Test Example 2. Test for Dependence of Adhesive Strength on Process

(Method and Material)

To evaluate the dependence of an adhesive strength on a process, the adhesive strengths of samples produced through the following three processes were measured.

    • D (dry adhesion): The same operation as the operation A in the test for an underwater adhesive property of Test Example 1 was performed under a dry state. An adhesion test piece produced as follows was prepared: light was applied under the dry state and under a state in which TUac-EG3 was sandwiched between targets. A tensile test was performed by using the test piece at room temperature.
    • W (underwater adhesion): The same operation as the operation A in the test for an underwater adhesive property was performed in water. An adhesion test piece produced as follows was prepared: light was applied in the water and under a state in which TUac-EG3 was sandwiched between targets. A tensile test was performed by using the test piece at room temperature.
    • S (seawater adhesion): The same operation as the operation A in the test for an underwater adhesive property was performed in seawater. An adhesion test piece produced as follows was prepared: light was applied in the seawater and under a state in which TUac-EG3 was sandwiched between materials. A tensile test was performed by using the test piece at room temperature.

In addition, whether or not the bonded state was able to be maintained in the seawater when a weight of 100 g was applied to the sample obtained by bonding the targets in the seawater was recognized.

Further, the same experiment was performed by using a commercial epoxy-based underwater adhesive (manufactured by Cemedine Co., Ltd., product name: β€œUNDERWATER EPOXY”) for comparison.

(Result)

The results of the test for the dependence of an adhesive strength on a process are collectively shown in FIG. 3. It was found from the results that in each of the processes D, W, and S, TUac-EG3 showed an adhesive strength larger than that of the commercial epoxy-based adhesive, and that TUac-EG3 showed a high adhesive strength even in the seawater assumed in a practical scene such as the repair of a ship bottom. Further, it was recognized that the bonded state was able to be maintained in the seawater even 1 month after the test (data not shown).

Test Example 3: Test for Underwater Adhesive Property

(Method and Material)

A test for an underwater adhesive property based on the operation A of Test Example 1 was performed by using each of monomers illustrated in FIG. 4A.

(Result)

All of thiourea monomers (TUac-EG3, T-Cy2, TUac-C8, and TUac-Bn) showed underwater adhesive properties.

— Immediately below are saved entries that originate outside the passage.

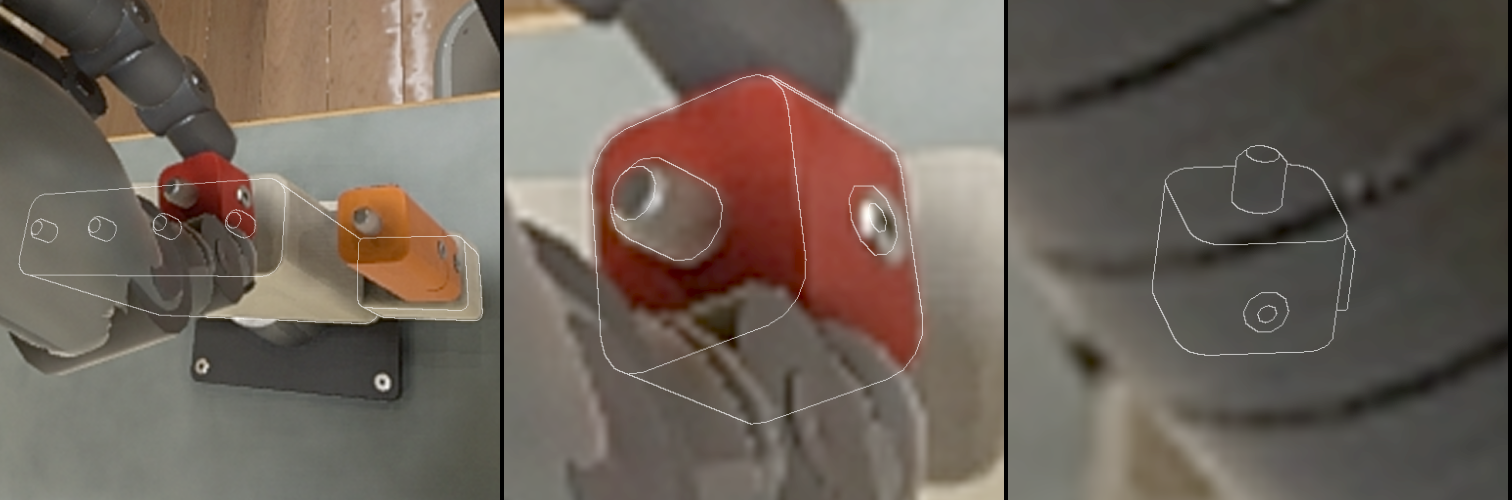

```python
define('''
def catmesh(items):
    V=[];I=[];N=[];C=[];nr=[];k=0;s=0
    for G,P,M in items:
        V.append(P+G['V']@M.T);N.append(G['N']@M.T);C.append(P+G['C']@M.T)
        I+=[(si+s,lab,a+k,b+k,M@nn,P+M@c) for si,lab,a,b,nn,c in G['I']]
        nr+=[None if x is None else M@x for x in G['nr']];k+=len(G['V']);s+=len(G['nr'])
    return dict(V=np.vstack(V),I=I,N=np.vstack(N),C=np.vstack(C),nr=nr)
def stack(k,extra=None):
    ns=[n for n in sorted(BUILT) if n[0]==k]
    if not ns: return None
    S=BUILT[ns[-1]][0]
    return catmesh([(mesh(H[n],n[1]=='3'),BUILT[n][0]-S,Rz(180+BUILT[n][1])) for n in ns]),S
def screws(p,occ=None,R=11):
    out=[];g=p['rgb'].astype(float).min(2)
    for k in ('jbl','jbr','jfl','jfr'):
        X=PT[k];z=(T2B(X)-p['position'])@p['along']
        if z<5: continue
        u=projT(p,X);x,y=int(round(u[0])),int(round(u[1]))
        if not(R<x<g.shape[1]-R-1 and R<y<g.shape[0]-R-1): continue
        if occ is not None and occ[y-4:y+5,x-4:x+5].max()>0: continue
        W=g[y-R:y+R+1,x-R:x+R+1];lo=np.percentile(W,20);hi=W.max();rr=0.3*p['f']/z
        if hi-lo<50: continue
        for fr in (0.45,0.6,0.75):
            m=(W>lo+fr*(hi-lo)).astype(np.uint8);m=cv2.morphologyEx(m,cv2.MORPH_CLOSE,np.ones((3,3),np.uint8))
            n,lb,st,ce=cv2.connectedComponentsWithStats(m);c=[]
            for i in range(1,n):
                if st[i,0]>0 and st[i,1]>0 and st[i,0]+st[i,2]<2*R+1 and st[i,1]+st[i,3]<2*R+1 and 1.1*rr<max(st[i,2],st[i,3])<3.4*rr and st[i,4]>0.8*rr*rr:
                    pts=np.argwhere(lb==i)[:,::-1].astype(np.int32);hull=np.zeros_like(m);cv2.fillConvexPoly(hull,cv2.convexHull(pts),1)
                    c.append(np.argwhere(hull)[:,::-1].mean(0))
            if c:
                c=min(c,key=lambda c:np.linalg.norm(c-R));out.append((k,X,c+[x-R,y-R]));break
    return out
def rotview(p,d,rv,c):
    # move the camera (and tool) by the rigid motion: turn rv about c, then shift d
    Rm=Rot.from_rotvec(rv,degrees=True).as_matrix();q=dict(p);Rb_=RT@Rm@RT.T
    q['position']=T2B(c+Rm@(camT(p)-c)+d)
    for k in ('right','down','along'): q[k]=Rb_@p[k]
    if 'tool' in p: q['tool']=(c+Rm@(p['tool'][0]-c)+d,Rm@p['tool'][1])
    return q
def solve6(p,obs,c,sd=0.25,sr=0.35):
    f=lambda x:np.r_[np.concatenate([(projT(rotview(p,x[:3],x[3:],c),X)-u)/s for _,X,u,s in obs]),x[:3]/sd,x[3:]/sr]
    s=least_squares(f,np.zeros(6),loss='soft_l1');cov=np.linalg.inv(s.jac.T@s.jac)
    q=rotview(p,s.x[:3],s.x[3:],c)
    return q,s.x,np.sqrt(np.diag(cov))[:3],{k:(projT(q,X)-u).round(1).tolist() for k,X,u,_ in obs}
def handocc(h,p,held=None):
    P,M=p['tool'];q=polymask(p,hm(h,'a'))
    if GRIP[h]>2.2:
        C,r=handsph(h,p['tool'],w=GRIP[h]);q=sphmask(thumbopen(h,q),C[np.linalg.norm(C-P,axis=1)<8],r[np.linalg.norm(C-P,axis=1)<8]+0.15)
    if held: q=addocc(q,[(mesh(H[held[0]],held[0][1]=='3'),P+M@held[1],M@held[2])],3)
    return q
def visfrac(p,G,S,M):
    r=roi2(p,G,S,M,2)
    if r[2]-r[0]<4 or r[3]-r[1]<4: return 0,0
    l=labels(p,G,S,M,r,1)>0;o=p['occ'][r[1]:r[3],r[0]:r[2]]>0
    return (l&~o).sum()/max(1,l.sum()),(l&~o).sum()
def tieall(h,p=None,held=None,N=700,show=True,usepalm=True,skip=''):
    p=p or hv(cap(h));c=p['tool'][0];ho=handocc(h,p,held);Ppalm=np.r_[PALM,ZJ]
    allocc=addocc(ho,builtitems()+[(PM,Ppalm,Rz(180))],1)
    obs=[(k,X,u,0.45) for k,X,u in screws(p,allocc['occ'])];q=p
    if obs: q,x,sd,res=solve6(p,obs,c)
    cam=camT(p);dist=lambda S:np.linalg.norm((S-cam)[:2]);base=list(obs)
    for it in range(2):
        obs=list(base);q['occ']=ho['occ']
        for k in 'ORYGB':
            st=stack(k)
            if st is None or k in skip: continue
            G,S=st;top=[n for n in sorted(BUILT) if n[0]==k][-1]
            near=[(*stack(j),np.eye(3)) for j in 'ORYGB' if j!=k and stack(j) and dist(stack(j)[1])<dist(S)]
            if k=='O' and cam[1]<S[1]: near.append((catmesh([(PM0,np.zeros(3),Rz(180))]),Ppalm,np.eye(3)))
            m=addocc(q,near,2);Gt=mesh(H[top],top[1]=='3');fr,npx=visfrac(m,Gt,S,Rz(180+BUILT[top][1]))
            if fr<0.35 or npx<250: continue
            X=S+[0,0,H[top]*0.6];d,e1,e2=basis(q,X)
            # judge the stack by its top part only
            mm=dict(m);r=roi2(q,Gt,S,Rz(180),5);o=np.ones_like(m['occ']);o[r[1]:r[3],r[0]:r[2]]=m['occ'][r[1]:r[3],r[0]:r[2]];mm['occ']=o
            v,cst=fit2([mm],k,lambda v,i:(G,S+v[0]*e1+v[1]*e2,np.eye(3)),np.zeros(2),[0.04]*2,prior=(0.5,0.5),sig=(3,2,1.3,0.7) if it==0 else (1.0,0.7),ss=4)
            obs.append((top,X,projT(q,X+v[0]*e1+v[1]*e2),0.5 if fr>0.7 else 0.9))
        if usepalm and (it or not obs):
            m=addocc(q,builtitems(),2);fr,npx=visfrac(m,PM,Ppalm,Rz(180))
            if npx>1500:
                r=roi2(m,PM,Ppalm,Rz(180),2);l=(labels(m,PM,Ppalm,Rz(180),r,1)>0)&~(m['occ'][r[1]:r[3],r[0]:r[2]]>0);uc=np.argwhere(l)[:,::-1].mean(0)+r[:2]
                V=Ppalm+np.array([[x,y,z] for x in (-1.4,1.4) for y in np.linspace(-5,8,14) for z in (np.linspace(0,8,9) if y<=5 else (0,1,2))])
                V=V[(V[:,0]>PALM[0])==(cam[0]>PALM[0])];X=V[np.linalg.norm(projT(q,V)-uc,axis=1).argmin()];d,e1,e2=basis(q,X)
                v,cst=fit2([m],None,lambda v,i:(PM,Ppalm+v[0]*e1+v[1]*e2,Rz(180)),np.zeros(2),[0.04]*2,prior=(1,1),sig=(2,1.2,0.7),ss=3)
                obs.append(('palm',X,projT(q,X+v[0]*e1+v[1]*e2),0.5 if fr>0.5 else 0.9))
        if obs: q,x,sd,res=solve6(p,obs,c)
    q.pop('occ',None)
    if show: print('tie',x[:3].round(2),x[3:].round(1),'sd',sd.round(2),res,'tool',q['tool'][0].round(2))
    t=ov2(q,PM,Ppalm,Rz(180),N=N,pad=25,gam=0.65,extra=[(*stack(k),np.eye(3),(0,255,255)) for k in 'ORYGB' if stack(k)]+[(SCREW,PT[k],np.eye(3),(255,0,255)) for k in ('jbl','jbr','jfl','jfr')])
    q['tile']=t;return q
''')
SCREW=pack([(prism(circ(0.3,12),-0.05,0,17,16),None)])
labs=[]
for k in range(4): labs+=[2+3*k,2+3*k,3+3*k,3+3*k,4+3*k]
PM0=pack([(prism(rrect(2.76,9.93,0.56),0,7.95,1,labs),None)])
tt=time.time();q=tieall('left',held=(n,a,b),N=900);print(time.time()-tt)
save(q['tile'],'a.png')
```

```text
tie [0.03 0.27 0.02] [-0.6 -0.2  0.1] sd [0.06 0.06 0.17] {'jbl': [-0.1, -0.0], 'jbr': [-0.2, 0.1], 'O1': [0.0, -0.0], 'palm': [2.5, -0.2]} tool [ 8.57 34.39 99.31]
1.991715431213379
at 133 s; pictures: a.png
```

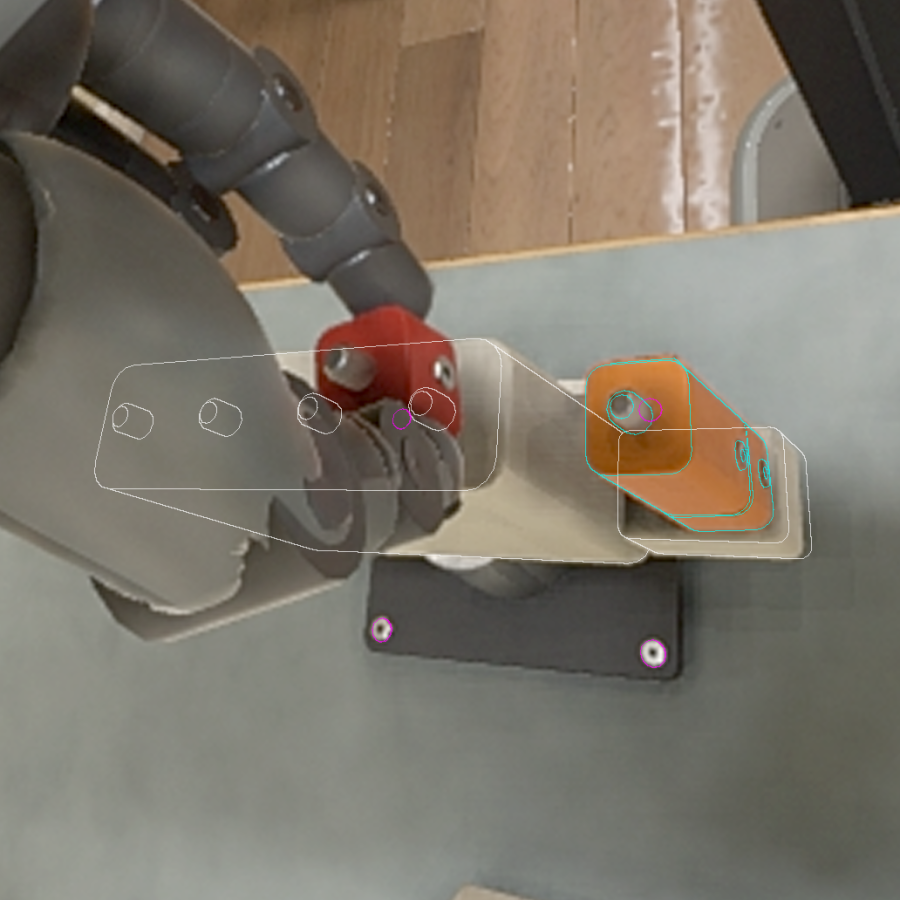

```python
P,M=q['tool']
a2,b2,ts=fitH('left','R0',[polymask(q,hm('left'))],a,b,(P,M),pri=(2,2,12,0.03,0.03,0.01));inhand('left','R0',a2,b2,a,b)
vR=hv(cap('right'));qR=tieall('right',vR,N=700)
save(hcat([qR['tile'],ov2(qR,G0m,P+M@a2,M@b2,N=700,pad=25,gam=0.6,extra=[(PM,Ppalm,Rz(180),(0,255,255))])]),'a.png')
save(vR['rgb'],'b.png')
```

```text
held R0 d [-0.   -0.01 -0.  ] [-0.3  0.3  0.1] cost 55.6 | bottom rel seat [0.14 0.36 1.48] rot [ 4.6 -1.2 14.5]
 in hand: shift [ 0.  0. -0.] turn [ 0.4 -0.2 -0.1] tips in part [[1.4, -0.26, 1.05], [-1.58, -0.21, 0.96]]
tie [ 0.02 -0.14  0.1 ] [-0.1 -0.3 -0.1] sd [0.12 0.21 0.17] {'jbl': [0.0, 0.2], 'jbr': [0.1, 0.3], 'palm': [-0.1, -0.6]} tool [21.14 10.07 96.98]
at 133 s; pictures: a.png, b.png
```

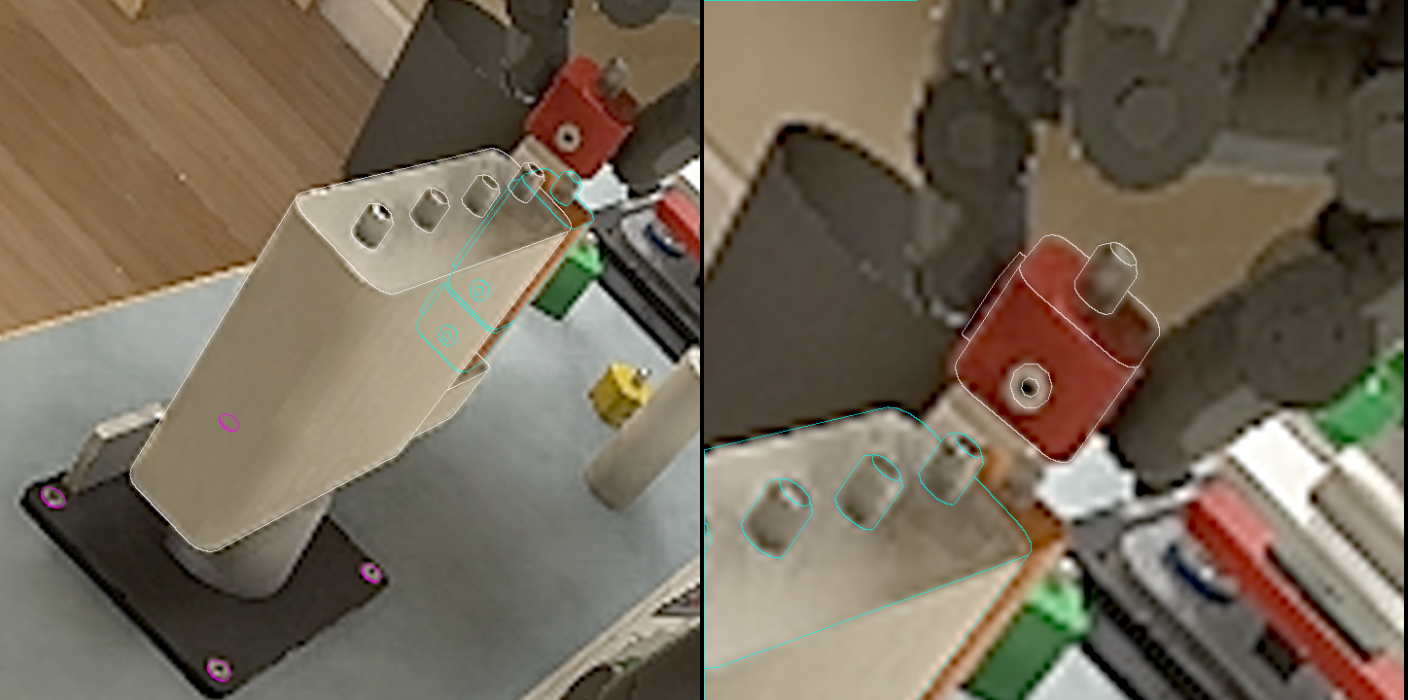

However, TUac-EG3 and T-Cy2 had underwater adhesive strength comparable to each other, and showed particularly high values out of thiourea adhesives (FIG. 4B). In addition, Uac-EG3 was not able to be used in underwater bonding because of the following reason: Uac-EG3 was a water-soluble white solid, and hence when an attempt was made to perform the underwater bonding, Uac-EG3 was dissolved in water. Although U-Cy2 showed an underwater adhesive property, T-Cy2 showed an underwater adhesive property three or more times as strong as the foregoing. In addition, TPA was water-insoluble, and was hence able to be cured in water, but did not show any underwater adhesive property.

Test Example 4. Evaluation of Persistence of Adhesive Strength

(Method and Material)

The operation A was performed in water by the same procedure as that of the test for an underwater adhesive property of Test Example 1, and microscope slides bonded to each other under a state in which TUac-EG3 and T-Cy2 were each sandwiched therebetween were prepared and used as a sample. Each of the prepared samples was left to stand still in deionized water at room temperature for 24 hours, and was then evaluated for its adhesive strength.

(Result)

Both of TUac-EG3 and T-Cy2 showed high underwater adhesive strengths even 24 hours after the still standing (FIG. 5). In addition, it was found that while the adhesive strength of TUac-EG3 reduced by about 50% 24 hours thereafter, the adhesive strength of T-Cy2 was able to be maintained at as high as 80% or more of the initial value. Accordingly, it was found that T-Cy2 had more excellent durability.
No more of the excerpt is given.